Hay que aclarar que el cine negro, más que un género, fue un estilo, una corriente pesimista y sombría con una estética muy marcada. Fue muy popular en los cuarenta y abarcó varios géneros, como el policial, el de gángsters y el melodrama. Con el tiempo el cine negro ha sido resucitado cíclicamente y, entonces, sí se ha convertido en un género, en la medida en que tiene unas convenciones formales y temáticas establecidas.

Bajo formas más estilizadas floreció en los años cincuenta ese código de valores de los   gángsters, pero ahora con una marcada influencia del cine negro. Aunque su producción es más escasa, se pueden mencionar producciones como Pánico en las Calles (1950), de Elia Kazan; Jungla de Asfalto (1950), de John Huston; y Chicago Año Treinta (1958), de Nicholas Ray.

A partir de los sesenta el cine de gángsters es cada vez más esporádico.
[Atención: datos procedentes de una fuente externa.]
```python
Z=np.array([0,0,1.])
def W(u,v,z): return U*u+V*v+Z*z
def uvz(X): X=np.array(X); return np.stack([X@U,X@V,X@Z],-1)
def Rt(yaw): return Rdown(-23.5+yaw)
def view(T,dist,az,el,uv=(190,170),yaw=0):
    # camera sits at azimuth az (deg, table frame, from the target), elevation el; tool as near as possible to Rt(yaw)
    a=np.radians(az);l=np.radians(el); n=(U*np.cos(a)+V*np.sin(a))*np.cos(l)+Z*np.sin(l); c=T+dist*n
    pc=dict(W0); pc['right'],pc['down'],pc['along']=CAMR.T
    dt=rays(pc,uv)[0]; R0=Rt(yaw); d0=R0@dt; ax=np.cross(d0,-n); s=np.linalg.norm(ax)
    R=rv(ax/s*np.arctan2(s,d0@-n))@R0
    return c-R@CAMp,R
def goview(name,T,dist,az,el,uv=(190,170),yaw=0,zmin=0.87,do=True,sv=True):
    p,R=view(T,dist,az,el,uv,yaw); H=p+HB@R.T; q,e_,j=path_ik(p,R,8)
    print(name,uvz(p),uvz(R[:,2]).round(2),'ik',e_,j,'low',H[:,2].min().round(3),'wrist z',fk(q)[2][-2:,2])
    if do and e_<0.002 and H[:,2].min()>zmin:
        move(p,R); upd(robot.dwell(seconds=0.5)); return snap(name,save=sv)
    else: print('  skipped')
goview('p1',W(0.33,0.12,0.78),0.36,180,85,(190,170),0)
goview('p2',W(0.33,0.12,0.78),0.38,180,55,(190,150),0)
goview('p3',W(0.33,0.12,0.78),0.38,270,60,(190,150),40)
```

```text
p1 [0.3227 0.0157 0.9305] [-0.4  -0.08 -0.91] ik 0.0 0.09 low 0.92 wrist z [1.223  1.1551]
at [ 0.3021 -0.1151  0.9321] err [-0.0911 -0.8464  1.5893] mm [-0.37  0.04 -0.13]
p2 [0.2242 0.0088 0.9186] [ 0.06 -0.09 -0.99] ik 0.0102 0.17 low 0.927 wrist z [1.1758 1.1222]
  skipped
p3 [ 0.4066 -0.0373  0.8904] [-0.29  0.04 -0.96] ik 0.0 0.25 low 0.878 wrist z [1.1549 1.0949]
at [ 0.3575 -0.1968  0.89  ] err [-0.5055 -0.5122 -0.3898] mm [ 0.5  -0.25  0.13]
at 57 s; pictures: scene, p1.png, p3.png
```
Se reduce a las resconstrucciones históricas como Los intocables (1988), de Brian De Palma, o De Paseo a la Muerte (1990), de los hermanos Cohen; porque aquellos filmes de gángsters modernos se desvanecen, casi siempre, en películas policiacas o de acción.

Capítulo aparte, por supuesto, lo conforman filmes como la trilogía de El Padrino, de Francis Ford Coppola, la obra cumbre del género y la que le dio dimensiones antropológicas. también encontramos películas como la descarnada Caracortada (1983), de Brian De Palma; la frenética Buenos Muchachos (1988), de Martin Scorsese; o la dura e inquietante Brasco (1996), de Mike Newell. Todas ellas que presentan al gángster en su contexto, con su cultura y manera de pensar. Películas que cuestionan y exploran la naturaleza de estos héroes del hampa, condenados de antemano por esa sentencia moralizante de “el crimen no paga”.